Exercise Capacity and Recovery in Addison's Disease

The safety and scientific validity of this study is the responsibility of the study sponsor and investigators. Listing a study does not mean it has been evaluated by the U.S. Federal Government. Read our disclaimer for details. Identifier: NCT01657123
Recruitment Status : Unknown
Verified August 2012 by Smans, UMC Utrecht.
Recruitment status was:  Not yet recruiting
First Posted : August 3, 2012
Last Update Posted : August 3, 2012
Information provided by (Responsible Party):
Smans, UMC Utrecht

Brief Summary:
Exposure to stress alters the activity of the adrenomedullary, adrenocortical and sympathetic nervous system, depending on the type and intensity of the stressor.
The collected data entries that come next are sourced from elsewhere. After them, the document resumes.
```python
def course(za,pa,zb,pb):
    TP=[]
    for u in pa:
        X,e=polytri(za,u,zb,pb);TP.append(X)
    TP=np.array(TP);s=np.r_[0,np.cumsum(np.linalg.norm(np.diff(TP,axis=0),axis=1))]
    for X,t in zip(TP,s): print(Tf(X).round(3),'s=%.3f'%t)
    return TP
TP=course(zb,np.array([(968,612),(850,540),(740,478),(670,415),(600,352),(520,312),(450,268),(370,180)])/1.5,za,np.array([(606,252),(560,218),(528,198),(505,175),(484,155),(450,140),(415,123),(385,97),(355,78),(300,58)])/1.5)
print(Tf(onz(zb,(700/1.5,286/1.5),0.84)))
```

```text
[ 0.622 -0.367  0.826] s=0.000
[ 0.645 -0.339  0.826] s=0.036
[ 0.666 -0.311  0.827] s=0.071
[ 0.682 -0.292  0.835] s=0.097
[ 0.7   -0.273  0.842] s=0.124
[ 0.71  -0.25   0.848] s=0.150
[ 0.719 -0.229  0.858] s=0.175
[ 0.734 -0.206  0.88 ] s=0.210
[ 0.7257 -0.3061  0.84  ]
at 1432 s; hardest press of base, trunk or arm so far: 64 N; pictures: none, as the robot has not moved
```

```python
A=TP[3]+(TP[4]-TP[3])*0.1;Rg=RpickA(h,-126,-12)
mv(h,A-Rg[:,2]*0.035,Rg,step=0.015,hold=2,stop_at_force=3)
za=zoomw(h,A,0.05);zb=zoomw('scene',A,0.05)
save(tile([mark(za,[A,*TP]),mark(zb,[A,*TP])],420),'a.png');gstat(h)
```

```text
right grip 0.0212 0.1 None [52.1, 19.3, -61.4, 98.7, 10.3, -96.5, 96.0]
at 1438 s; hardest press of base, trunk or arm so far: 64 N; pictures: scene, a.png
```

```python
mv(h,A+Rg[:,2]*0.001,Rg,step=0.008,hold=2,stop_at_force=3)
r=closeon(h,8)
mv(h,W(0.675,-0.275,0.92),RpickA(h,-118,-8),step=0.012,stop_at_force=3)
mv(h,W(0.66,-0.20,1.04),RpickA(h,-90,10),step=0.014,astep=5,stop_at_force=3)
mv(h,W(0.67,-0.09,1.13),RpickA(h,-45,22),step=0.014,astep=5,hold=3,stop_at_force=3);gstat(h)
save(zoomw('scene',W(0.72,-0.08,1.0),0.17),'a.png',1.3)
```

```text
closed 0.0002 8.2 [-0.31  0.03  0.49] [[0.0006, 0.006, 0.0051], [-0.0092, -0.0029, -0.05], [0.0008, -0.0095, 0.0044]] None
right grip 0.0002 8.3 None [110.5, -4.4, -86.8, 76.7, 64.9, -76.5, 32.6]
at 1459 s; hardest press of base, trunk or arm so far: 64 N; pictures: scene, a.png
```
Physical exercise represents a stress condition influencing many systems in the body. Given a workload of at least 70-85% of Vo2max, exercise is a potent stimulus of the hypothalamic-pituitary-adrenal (HPA)-axis. The increased endogenous cortisol secretion results in important metabolic and cardiovascular effects to maintain cellular and organ homeostasis. Patients with Addison's disease are not able to meet the increased demand of adrenal steroids in case of physical exercise, which may result in an impaired exercise capacity and a prolonged post-exercise recovery. We hypothesize that a hydrocortisone stress dose increases exercise capacity and improves post-exercise recovery in patients with Addison's disease.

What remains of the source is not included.